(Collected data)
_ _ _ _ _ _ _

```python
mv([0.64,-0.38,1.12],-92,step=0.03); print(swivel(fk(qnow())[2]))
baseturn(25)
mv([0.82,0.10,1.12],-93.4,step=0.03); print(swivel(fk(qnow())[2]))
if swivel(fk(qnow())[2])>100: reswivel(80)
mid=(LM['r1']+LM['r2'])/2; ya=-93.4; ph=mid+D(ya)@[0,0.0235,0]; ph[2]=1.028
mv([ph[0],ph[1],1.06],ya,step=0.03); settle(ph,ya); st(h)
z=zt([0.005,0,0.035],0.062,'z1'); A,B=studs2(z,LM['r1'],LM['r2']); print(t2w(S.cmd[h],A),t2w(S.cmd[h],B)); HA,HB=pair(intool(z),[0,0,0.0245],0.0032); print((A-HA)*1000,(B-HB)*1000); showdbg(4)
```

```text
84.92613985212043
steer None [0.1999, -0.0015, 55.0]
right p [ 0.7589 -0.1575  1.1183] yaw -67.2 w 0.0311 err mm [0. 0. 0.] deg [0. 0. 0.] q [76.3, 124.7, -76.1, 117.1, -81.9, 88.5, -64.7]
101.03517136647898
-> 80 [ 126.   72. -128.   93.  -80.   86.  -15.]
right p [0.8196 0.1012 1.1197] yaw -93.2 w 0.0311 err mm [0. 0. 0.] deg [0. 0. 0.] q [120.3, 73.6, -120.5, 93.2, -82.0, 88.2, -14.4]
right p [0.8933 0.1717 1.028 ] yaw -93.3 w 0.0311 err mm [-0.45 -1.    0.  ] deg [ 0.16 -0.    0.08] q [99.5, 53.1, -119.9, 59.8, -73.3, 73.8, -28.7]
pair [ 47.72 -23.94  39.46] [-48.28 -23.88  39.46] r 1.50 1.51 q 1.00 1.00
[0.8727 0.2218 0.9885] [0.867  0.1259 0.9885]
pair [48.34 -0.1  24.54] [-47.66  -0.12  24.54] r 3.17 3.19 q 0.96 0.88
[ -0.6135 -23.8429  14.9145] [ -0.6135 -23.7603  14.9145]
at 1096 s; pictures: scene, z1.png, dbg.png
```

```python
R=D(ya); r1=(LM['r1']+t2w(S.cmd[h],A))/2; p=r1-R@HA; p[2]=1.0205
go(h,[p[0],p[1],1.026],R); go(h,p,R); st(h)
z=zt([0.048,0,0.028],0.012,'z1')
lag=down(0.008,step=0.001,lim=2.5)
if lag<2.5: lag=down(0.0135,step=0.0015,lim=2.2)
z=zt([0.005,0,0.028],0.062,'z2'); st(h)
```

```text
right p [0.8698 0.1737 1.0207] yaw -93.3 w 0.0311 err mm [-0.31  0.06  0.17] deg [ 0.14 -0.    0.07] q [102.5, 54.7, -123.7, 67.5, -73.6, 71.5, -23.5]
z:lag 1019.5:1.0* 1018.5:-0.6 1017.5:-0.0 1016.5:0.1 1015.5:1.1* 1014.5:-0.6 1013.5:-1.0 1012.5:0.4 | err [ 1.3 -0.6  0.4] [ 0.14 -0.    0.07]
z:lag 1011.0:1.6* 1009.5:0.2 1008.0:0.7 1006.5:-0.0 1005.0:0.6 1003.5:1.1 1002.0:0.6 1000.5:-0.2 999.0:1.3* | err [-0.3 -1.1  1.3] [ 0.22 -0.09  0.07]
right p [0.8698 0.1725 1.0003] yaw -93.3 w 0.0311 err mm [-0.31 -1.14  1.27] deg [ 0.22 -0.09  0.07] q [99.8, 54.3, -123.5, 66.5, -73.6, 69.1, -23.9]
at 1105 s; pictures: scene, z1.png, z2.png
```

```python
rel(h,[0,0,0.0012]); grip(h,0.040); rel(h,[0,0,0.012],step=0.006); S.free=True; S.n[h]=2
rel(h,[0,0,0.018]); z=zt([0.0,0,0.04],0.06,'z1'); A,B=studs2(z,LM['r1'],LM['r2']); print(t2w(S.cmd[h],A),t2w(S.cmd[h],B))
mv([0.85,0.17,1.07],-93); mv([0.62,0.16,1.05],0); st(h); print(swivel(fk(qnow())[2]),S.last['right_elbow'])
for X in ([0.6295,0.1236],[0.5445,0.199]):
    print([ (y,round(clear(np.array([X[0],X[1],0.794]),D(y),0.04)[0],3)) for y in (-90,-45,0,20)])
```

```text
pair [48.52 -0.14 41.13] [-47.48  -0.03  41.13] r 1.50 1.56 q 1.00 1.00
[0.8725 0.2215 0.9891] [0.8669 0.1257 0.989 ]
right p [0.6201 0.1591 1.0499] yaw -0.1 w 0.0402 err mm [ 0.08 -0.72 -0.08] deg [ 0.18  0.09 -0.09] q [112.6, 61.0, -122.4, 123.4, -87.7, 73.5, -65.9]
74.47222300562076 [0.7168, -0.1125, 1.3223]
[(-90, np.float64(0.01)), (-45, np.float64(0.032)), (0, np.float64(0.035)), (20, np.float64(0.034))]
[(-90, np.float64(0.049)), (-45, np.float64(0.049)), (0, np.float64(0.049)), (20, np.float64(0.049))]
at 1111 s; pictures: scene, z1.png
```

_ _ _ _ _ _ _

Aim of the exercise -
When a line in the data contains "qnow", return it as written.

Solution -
mv([0.64,-0.38,1.12],-92,step=0.03); print(swivel(fk(qnow())[2]))
mv([0.82,0.10,1.12],-93.4,step=0.03); print(swivel(fk(qnow())[2]))
if swivel(fk(qnow())[2])>100: reswivel(80)
mv([0.85,0.17,1.07],-93); mv([0.62,0.16,1.05],0); st(h); print(swivel(fk(qnow())[2]),S.last['right_elbow'])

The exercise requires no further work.